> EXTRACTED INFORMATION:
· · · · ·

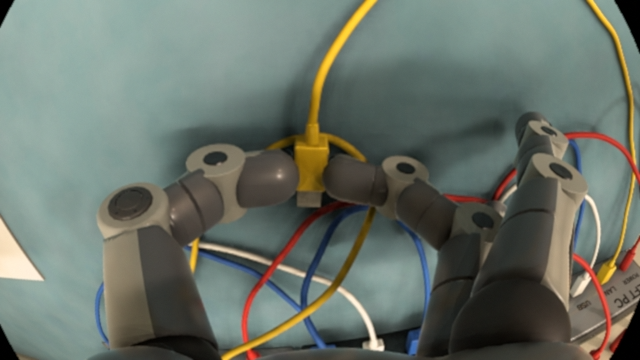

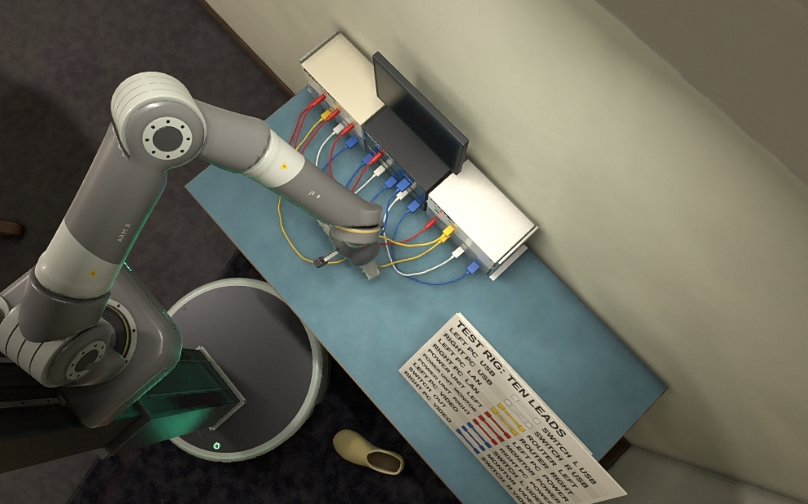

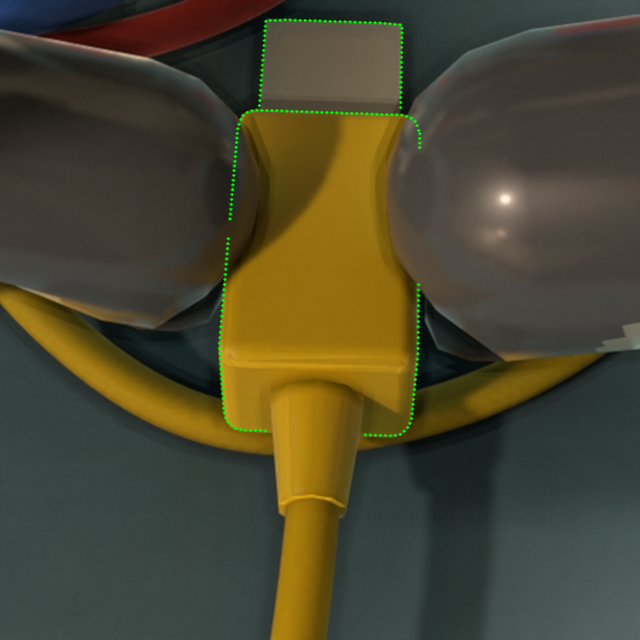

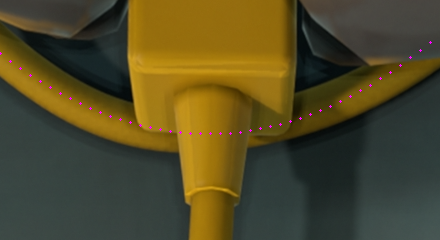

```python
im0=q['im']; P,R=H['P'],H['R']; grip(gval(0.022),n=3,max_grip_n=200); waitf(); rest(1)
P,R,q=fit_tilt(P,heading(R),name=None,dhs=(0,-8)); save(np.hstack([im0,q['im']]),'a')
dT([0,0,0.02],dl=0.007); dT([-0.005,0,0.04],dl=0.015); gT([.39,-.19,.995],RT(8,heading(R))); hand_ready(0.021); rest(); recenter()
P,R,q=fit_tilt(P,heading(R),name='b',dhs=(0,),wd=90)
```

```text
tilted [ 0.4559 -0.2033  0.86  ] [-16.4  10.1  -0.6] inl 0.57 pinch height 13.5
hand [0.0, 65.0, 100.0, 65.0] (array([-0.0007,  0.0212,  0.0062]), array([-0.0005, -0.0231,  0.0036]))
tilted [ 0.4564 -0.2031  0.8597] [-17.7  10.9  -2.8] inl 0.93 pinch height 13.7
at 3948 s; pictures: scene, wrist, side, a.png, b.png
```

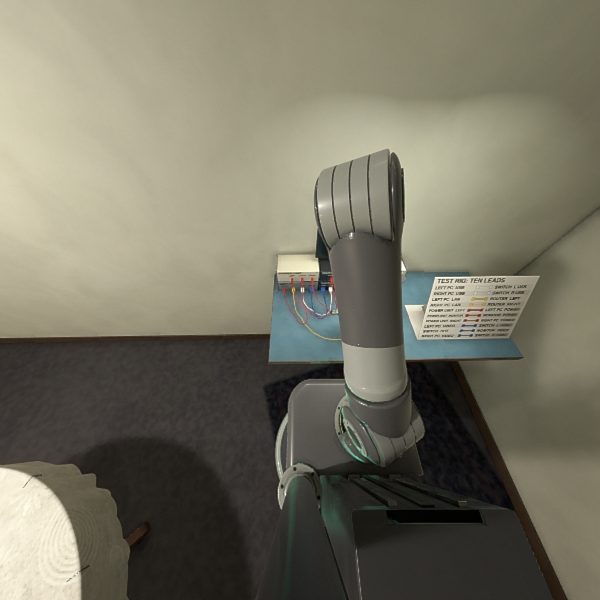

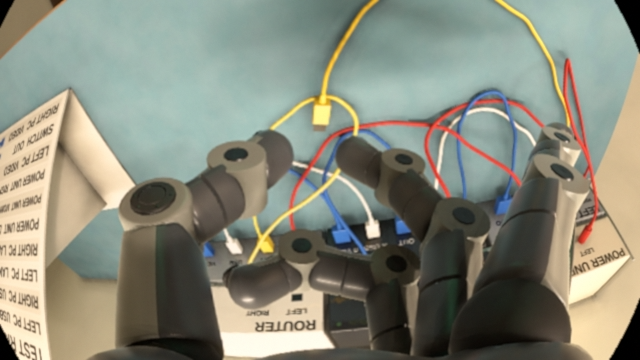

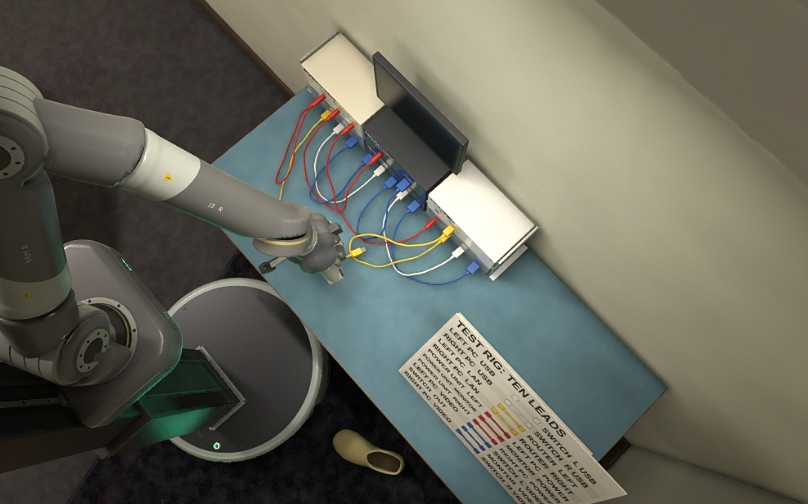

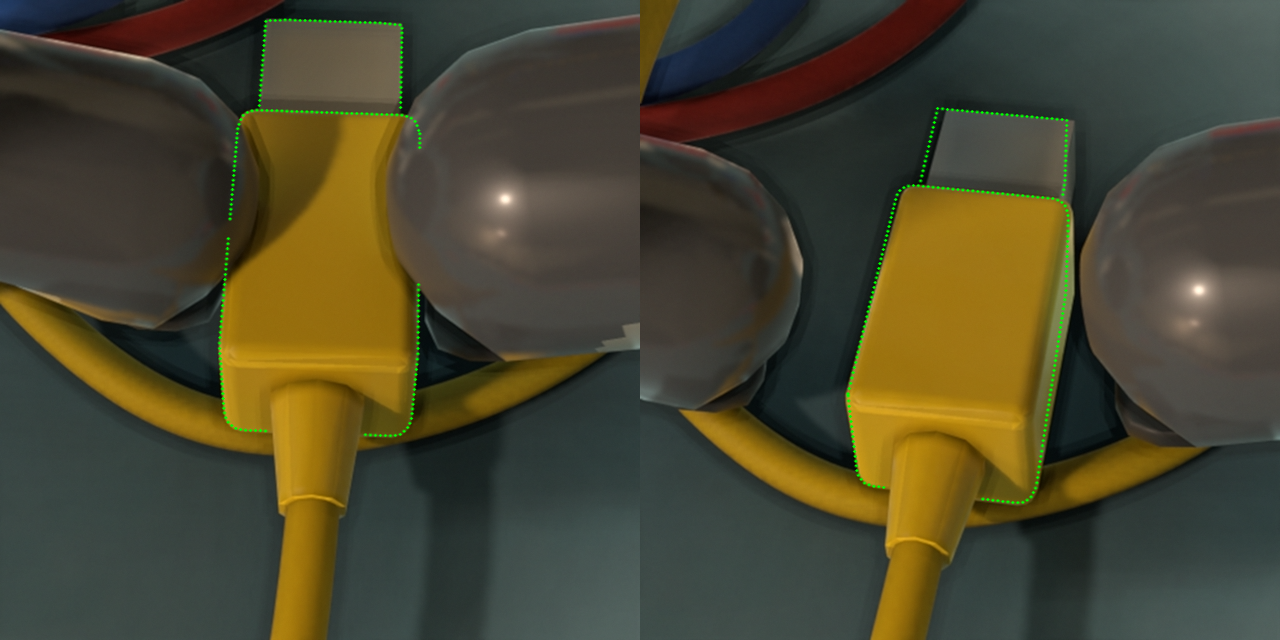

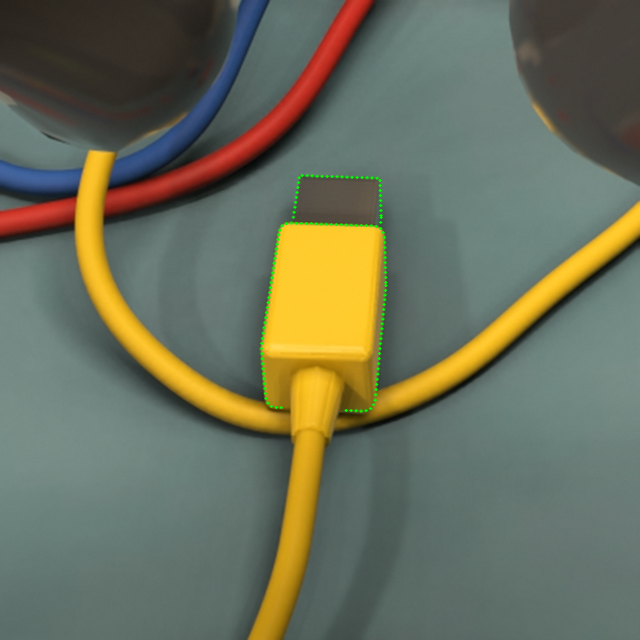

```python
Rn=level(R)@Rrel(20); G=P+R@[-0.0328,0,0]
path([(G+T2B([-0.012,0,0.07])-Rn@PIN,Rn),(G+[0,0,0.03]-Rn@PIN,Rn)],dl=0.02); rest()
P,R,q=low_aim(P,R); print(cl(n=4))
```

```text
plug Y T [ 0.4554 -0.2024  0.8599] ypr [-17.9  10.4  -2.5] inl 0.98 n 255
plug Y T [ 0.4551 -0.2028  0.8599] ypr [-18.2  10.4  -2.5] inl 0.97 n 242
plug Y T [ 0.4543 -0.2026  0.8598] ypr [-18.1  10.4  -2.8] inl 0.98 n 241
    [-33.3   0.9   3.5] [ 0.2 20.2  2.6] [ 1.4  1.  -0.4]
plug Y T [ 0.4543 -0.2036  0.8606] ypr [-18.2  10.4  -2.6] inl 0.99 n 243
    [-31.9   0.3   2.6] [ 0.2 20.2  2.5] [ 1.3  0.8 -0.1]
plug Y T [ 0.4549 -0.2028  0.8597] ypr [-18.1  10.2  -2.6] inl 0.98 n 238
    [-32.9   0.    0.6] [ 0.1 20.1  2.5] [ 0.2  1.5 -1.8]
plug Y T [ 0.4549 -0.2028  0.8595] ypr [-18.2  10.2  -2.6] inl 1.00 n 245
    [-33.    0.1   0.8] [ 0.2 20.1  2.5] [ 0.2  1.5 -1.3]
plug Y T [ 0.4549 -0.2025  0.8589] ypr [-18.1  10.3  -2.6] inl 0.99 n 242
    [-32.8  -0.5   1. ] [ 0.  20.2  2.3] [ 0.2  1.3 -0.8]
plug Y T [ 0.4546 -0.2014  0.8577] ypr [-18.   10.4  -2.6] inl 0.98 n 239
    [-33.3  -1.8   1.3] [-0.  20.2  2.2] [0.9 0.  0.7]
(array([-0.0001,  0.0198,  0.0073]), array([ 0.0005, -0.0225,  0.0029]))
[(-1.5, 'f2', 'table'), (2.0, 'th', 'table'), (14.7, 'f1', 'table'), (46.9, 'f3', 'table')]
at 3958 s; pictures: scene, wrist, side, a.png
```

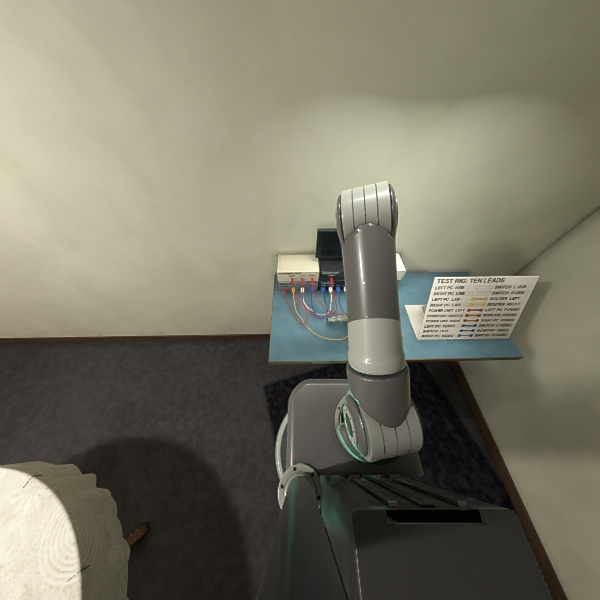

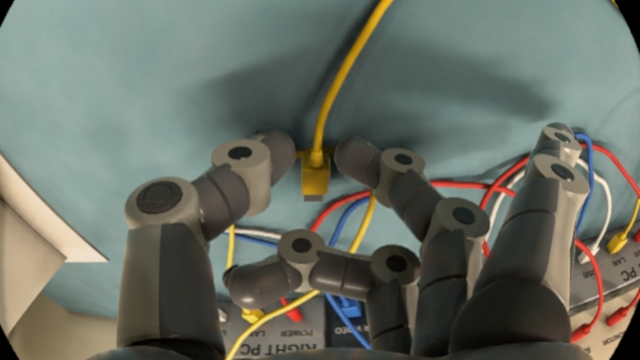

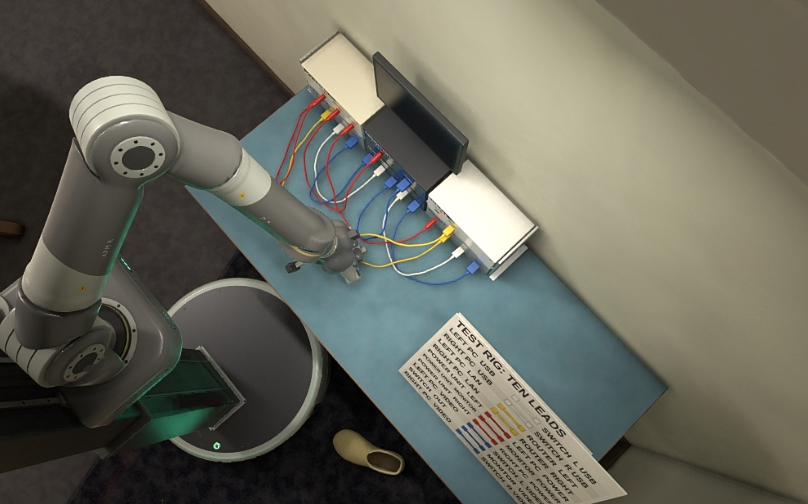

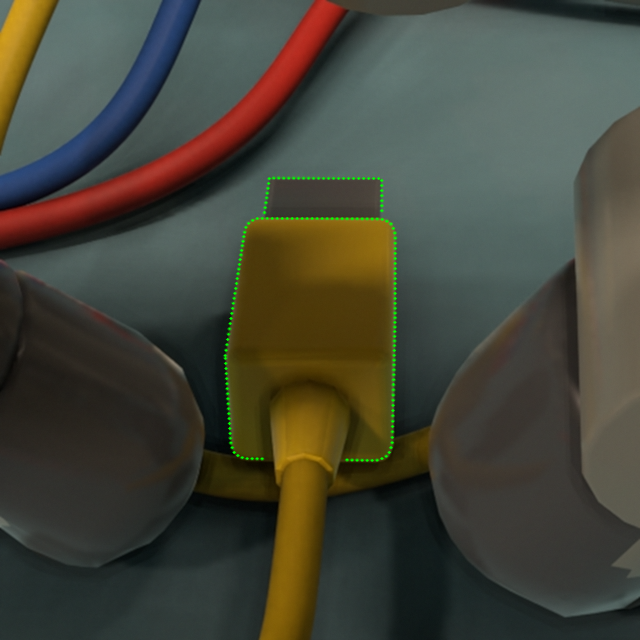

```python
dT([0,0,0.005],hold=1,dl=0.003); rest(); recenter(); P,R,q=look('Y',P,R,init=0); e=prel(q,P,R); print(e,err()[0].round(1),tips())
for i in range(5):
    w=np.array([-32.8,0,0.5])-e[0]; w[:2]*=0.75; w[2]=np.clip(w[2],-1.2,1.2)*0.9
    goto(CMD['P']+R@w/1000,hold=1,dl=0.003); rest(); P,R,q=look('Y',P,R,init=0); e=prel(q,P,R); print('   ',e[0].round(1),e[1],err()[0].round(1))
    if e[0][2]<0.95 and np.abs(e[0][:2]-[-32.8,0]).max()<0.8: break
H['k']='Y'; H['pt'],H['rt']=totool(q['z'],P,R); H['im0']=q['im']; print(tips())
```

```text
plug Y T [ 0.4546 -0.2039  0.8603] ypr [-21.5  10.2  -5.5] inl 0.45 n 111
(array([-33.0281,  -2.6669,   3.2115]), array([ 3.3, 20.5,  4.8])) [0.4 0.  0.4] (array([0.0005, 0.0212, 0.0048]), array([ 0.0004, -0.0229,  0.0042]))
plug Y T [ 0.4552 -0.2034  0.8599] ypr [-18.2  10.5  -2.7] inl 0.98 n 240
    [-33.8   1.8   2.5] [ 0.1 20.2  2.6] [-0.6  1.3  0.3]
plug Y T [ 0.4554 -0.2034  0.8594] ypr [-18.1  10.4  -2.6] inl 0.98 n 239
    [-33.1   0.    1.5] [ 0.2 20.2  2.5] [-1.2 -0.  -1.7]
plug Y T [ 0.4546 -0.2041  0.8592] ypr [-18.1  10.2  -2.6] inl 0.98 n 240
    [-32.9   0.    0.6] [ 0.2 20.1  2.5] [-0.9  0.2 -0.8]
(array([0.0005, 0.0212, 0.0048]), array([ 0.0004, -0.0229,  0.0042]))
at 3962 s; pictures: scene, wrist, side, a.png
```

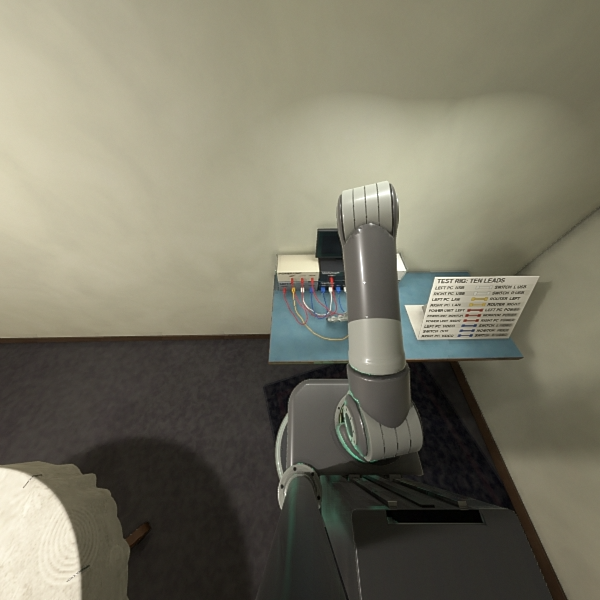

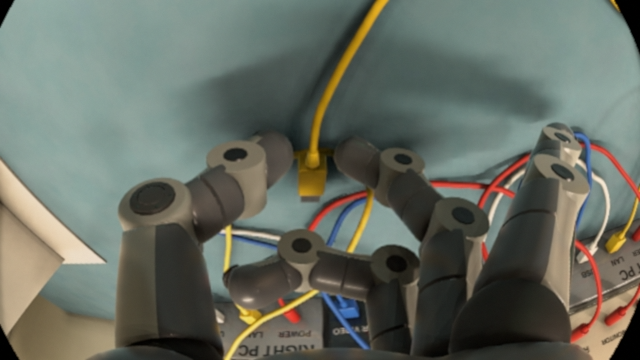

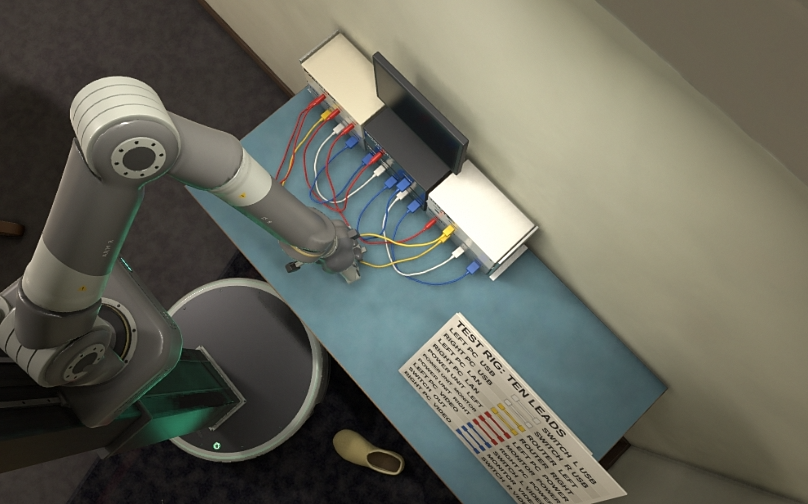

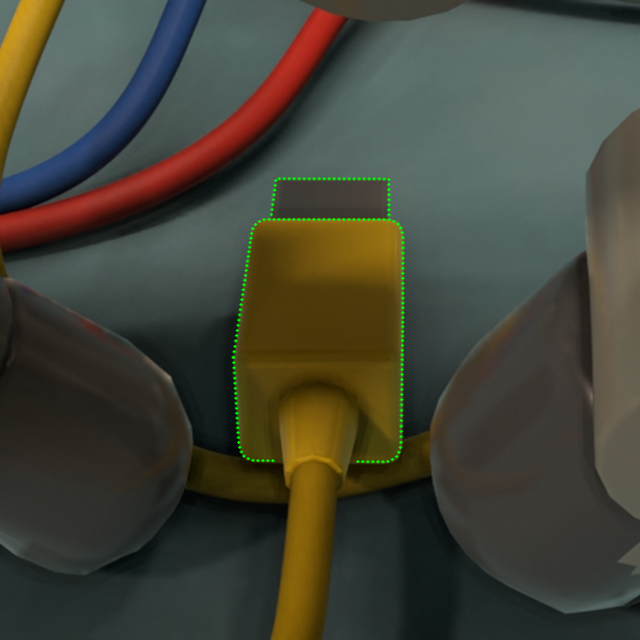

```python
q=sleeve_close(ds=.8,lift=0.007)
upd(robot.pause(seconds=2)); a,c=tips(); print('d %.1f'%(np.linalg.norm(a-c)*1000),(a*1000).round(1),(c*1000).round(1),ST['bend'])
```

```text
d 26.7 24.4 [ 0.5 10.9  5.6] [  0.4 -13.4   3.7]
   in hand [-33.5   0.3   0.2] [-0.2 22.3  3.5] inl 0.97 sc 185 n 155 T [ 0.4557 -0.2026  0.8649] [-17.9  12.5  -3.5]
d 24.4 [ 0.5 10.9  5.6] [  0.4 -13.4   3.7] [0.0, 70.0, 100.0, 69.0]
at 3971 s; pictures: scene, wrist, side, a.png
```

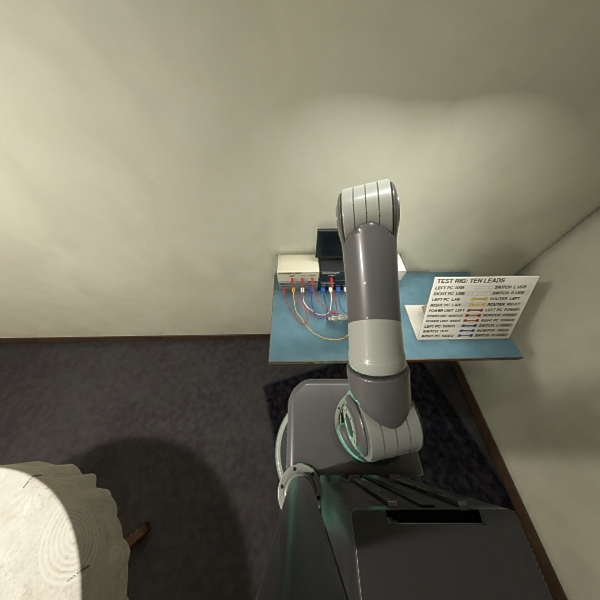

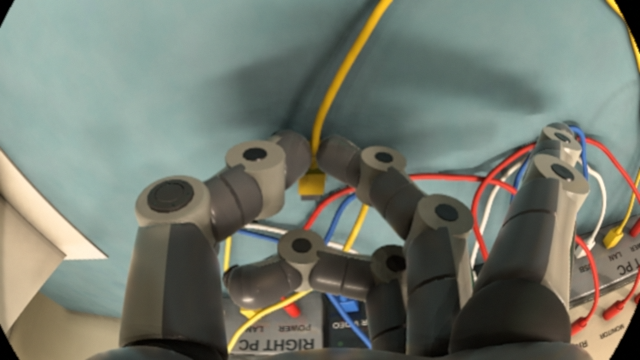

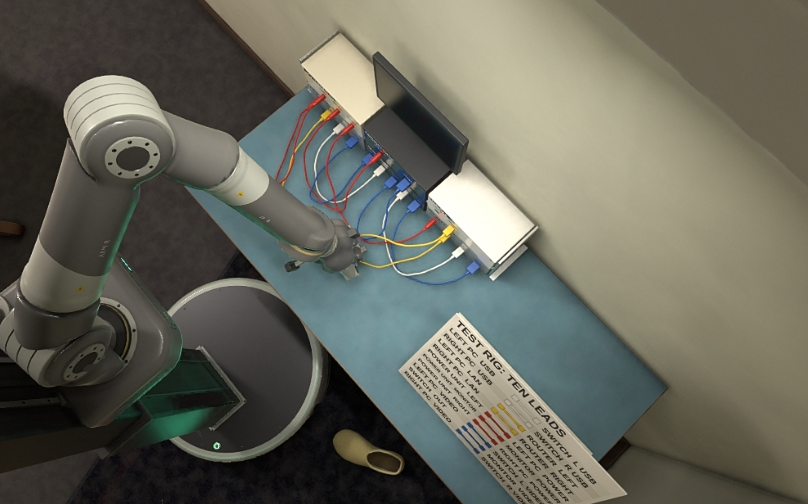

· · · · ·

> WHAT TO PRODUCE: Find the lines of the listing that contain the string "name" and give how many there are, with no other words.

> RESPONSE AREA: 2